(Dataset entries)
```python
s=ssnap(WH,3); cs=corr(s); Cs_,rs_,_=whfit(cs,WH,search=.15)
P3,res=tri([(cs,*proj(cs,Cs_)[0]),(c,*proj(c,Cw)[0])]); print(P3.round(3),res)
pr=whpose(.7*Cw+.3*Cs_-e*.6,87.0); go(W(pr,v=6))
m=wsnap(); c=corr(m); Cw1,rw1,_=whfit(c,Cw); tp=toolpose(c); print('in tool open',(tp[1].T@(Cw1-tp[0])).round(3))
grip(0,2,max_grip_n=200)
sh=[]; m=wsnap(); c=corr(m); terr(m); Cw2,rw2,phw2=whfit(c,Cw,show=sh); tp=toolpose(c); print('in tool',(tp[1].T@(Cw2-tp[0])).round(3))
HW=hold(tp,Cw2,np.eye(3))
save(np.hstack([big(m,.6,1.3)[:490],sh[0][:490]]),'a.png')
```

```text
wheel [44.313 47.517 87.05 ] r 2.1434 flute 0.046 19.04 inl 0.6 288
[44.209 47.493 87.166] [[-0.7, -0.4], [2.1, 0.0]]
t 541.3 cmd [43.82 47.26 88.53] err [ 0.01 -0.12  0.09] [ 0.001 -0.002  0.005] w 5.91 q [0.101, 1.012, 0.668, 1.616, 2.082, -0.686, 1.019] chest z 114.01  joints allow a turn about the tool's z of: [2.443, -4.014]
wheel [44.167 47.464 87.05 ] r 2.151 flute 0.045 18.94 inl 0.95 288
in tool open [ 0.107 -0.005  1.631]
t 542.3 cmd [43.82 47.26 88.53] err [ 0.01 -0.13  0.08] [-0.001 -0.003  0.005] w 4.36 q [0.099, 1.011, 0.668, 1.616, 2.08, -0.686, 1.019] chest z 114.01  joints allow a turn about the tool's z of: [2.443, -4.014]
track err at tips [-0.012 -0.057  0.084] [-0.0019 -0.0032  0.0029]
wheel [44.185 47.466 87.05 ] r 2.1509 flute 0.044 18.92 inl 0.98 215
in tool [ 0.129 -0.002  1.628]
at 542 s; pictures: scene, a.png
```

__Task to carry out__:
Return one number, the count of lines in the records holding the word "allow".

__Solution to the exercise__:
2